THE INDEPENDENT — MIÉRCOLES, 4 DE DICIEMBRE 2019
Primer ministro «deplora» aranceles de represalia de EE.UU. al queso y champán franceses
Boris Johnson se ha arriesgado a colisionar frontalmente con Donald Trump durante la visita del presidente a Londres, al insistir en que continuará con el gravamen de un nuevo impuesto sobre los gigantes tecnológicos norteamericanos.
El primer ministro ha sugerido que «deplora» la represalia de Washington contra Francia por imponer un impuesto similar.
Trump ha amenazado con imponer aranceles de importación de hasta el 100 por ciento — casi £2 mil millones anuales — sobre productos franceses como el queso, champán y los bolsos de mano finos, después de la introducción de un impuesto a los servicios digitales que, según él, penalizará a empresas como Google, Amazon y Facebook.

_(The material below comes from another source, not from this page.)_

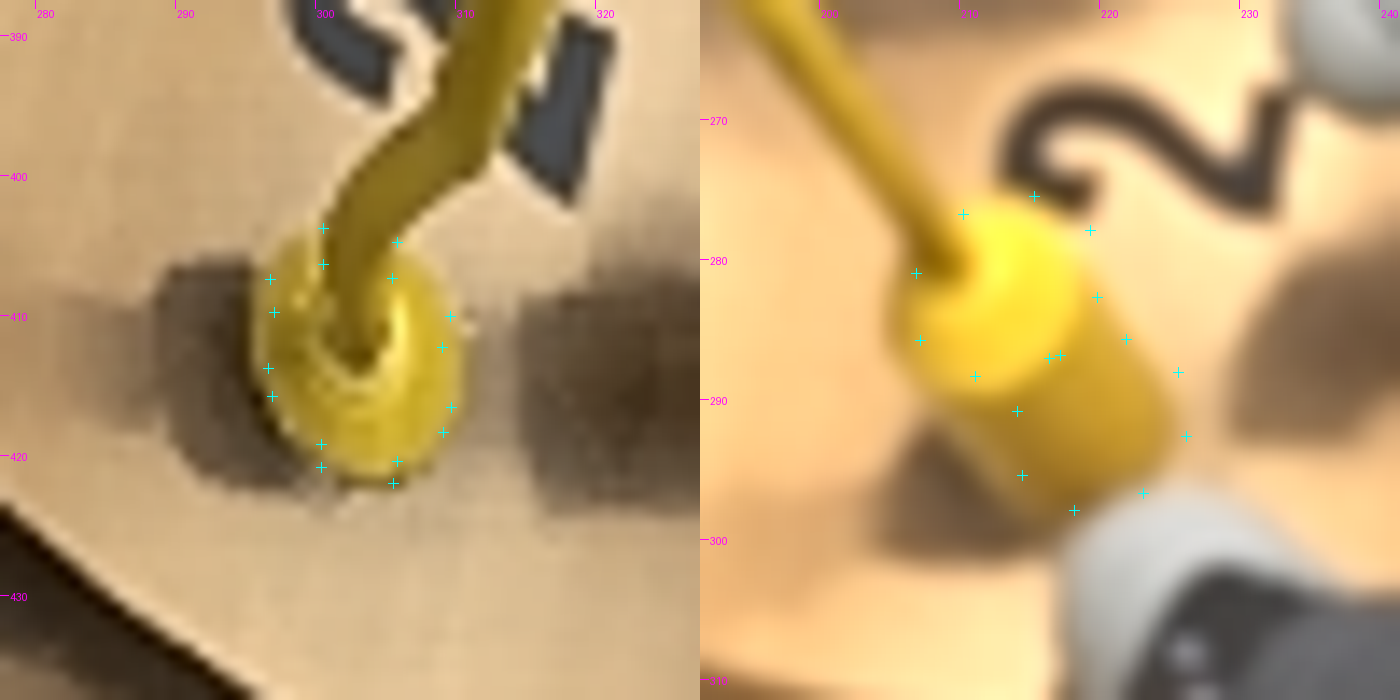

A partir de abril del próximo año, Reino Unido debe imponer su propio impuesto de servicios digitales del 2% sobre los ingresos de los motores de búsqueda, plataformas de redes sociales y mercados en línea que obtienen valor de los usuarios británicos.
Cuando se le preguntó si respaldaba la amenaza de Trump, Johnson dijo: «Obviamente lo lamento, no creo que las guerras comerciales sean nada bueno.»

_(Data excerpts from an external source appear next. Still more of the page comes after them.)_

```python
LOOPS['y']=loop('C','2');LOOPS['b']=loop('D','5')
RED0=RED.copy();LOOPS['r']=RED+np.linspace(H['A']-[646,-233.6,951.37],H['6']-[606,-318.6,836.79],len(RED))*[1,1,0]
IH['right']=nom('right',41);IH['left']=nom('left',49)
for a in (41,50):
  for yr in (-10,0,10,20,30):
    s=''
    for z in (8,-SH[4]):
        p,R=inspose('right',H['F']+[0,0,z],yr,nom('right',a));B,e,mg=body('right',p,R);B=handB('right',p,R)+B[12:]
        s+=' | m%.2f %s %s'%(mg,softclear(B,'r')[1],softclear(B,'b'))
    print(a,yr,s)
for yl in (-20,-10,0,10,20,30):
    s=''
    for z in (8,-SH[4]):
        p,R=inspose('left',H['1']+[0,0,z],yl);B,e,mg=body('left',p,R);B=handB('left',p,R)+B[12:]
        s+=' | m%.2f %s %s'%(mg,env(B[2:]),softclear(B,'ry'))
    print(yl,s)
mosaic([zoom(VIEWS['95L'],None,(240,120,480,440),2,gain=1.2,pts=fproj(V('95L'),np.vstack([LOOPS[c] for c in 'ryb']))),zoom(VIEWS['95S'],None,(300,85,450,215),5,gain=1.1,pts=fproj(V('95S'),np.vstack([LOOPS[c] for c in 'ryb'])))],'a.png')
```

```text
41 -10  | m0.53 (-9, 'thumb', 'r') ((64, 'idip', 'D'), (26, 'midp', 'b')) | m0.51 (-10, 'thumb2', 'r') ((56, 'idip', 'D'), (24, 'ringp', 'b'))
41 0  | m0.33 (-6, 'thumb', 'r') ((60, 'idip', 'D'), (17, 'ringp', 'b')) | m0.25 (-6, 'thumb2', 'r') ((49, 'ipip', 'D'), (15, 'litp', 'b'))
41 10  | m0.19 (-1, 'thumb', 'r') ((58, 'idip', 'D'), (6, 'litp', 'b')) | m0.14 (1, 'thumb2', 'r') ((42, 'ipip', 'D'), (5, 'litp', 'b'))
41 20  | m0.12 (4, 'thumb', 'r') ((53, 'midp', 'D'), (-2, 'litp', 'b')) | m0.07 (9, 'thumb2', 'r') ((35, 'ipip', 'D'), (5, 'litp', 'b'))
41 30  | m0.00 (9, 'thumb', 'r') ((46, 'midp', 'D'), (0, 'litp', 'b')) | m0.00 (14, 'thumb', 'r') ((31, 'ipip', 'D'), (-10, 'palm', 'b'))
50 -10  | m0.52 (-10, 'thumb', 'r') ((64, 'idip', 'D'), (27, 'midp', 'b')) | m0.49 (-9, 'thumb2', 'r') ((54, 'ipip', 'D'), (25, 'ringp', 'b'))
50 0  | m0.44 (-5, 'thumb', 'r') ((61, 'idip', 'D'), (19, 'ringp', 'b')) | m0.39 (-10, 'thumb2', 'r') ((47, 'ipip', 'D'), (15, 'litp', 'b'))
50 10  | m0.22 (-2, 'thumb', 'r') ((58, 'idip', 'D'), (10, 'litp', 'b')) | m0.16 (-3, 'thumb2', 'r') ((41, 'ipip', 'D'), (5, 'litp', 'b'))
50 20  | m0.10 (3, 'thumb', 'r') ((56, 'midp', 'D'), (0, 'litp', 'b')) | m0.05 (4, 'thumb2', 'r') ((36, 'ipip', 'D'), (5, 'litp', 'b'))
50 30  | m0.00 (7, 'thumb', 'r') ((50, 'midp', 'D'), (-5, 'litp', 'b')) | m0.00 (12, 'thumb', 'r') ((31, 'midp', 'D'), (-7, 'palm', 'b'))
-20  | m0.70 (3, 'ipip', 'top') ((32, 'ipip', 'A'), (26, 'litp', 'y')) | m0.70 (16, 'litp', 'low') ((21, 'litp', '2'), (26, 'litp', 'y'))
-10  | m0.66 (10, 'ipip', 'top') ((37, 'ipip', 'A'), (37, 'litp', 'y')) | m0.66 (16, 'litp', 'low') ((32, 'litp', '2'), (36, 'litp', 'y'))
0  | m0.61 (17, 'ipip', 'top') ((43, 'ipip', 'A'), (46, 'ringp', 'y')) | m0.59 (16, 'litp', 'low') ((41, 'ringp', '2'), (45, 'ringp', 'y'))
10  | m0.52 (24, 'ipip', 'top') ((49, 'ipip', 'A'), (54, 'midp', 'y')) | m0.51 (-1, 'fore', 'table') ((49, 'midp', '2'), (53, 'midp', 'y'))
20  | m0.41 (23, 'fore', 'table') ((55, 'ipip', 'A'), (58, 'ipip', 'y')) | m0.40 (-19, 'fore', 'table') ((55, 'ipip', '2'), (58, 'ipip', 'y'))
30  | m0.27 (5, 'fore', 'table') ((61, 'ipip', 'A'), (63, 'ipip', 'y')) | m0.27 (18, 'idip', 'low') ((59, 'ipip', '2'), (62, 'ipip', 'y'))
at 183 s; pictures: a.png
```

“Creo que debemos analizar las operaciones de las grandes compañías digitales y los enormes ingresos que obtienen en Reino Unido y la cantidad de impuestos que pagan.»

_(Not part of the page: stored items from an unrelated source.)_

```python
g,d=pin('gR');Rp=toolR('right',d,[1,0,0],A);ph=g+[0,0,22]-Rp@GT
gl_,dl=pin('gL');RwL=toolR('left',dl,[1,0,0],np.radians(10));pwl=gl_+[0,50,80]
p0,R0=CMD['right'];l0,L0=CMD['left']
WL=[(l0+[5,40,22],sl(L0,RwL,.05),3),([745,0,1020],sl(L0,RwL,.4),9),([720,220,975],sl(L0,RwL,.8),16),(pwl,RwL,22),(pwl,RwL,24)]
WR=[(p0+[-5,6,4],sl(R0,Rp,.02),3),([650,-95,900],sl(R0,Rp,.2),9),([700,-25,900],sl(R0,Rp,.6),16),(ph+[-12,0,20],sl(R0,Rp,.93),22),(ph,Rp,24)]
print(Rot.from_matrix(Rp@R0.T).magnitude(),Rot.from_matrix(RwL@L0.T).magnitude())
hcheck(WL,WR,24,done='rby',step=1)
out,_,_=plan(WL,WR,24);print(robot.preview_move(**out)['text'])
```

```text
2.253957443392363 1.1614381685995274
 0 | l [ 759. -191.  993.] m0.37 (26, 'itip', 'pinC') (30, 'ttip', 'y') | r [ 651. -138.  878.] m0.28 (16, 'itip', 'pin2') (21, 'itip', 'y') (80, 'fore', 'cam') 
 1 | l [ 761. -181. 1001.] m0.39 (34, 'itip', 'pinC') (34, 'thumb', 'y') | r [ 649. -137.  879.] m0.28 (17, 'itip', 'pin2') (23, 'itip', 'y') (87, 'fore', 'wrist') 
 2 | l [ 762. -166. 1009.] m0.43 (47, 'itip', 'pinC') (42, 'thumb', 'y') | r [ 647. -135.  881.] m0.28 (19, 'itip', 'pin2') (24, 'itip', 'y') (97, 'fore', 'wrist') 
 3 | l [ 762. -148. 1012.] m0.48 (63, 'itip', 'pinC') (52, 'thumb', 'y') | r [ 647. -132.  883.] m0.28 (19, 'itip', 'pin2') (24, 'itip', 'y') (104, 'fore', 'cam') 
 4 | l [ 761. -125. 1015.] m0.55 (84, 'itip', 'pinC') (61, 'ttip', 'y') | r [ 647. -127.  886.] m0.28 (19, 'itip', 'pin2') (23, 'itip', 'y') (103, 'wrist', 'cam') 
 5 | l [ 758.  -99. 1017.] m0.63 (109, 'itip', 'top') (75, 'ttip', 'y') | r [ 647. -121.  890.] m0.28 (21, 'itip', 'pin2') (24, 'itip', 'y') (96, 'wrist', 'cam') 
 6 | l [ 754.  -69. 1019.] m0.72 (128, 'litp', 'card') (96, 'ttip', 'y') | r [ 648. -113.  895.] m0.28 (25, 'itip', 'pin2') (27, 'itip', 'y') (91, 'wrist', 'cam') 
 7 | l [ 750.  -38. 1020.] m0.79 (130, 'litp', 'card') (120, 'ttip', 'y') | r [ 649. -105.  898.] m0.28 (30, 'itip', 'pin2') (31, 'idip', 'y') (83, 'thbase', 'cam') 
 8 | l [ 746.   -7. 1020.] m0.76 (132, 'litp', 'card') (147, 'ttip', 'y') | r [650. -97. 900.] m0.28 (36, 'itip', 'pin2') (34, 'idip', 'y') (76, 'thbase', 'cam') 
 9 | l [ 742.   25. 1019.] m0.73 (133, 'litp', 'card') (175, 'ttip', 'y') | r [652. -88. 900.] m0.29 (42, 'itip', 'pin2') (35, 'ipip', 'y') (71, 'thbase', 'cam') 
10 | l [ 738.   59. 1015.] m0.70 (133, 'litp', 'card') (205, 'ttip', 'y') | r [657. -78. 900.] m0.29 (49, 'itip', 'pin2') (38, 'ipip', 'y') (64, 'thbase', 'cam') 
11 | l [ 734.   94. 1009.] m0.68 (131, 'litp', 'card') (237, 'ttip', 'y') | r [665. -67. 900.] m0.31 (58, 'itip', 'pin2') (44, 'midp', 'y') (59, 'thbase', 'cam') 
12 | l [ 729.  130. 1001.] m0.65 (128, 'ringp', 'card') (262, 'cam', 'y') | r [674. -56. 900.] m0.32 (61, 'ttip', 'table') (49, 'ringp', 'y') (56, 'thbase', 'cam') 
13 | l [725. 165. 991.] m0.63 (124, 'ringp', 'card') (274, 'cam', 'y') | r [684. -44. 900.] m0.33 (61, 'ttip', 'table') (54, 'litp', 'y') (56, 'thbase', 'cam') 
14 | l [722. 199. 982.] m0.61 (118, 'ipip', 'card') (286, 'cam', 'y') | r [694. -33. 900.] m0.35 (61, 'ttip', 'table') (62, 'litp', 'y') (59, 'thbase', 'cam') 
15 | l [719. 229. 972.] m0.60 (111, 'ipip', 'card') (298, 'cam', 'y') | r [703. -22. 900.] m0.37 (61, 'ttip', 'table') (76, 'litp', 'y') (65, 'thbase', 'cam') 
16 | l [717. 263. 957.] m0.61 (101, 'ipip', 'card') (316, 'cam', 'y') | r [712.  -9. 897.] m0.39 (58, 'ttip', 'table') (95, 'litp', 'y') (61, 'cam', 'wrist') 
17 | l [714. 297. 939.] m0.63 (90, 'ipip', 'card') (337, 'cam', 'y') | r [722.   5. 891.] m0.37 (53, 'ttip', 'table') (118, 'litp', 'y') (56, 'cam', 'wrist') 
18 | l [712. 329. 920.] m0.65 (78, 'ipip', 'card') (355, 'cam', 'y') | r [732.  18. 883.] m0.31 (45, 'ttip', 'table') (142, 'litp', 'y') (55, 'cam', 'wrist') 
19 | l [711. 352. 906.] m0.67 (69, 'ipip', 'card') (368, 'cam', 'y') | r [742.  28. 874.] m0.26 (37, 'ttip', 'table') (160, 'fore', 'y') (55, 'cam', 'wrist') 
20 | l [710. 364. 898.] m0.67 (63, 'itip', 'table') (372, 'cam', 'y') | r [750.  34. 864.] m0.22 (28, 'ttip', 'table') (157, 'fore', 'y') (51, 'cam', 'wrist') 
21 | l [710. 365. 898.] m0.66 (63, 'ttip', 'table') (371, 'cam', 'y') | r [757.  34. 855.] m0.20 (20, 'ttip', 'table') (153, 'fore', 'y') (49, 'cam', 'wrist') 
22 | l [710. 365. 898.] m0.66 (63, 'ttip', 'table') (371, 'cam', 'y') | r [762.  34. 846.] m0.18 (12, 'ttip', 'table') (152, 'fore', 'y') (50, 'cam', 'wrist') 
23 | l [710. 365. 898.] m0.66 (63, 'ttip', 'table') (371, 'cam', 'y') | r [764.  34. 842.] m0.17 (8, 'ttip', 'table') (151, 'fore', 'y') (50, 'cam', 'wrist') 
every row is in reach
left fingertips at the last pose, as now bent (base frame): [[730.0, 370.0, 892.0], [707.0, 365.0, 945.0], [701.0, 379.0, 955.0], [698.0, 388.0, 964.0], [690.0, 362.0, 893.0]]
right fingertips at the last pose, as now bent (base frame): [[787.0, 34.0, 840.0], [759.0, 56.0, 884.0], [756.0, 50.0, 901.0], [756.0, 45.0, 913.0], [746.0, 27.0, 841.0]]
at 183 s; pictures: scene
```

“Necesitamos resolver eso. Necesitan hacer una contribución más justa.»
La introducción de la nueva tasa corre el riesgo de provocar una disputa transatlántica en el mismo momento en que Johnson confía en un acuerdo comercial rápido y ambicioso con Estados Unidos para compensar la probable disminución de los vínculos comerciales con los socios comerciales de la UE de Gran Bretaña después del Brexit.
El primer ministro ya ha limitado el alcance de un posible acuerdo comercial de Estados Unidos al descartar la privatización de los servicios del NHS.
El nuevo impuesto fue anunciado en el presupuesto de 2018 por el entonces canciller Philip Hammond como una forma de nivelar el campo de juego para los gigantes tecnológicos mundiales, los cuales explotan el sistema internacional para minimizar sus obligaciones fiscales y negocios físicos vinculados a tasas impositivas locales.
Hammond dijo entonces: «Claramente, no es sostenible ni justo que las empresas de plataformas digitales puedan generar un valor sustancial en Reino Unido sin pagar impuestos aquí.»
Luego de las conversaciones con el presidente francés Emmanuel Macron en Londres el martes, Trump advirtió que los impuestos a las importaciones francesas podrían ser «sustanciales».
Al referirse a las corporaciones tecnológicas que quedarán atrapadas por el nuevo impuesto, Trump dijo: «Son empresas estadounidenses. Queremos cobrar impuestos a las empresas estadounidenses. Eso es importante. Queremos cobrarles impuestos. No queremos que nadie más les cobre impuestos.»
“Y como el presidente [Macron] sabe, cobramos impuestos al vino y tenemos otros impuestos programados. Preferiríamos no hacerlo. Funcionará o buscaremos algún impuesto mutuamente beneficioso. Y el impuesto será sustancial y no estoy seguro de que lleguemos a eso, pero podríamos llegar a eso.»
Durante una visita de campaña electoral a Salisbury, Johnson enfatizó que quería seguir en buenos términos con Trump, quien dijo el martes que el primer ministro «es muy capaz y creo que hará un buen trabajo».
«Es muy importante que el primer ministro de Reino Unido tenga buenas relaciones con el presidente de los Estados Unidos,» dijo Johnson.
«Eso es solo un hecho geopolítico y geoestratégico, así como creo que es muy importante para nosotros contar con el Elysée (el Palacio del Elíseo, la oficina del presidente francés), el Kanzleramt (la oficina de la canciller alemana) y en cualquier otro lugar.»
«El papel de Reino Unido en la OTAN es ser el aglutinante. Somos el segundo país más grande. Somos el país que históricamente ha ayudado a unir el Atlántico y a unir a Europa y América, y eso es lo que vamos a seguir haciendo.»
La visita de Trump a Londres para la reunión de líderes de la OTAN ha estado plagada de preguntas sobre las acusaciones laboristas de que el acceso a los mercados del NHS para gigantes corporativos estadounidenses está aún sobre la mesa de conversaciones sobre las relaciones comerciales entre Estados Unidos y Reino Unido después del Brexit.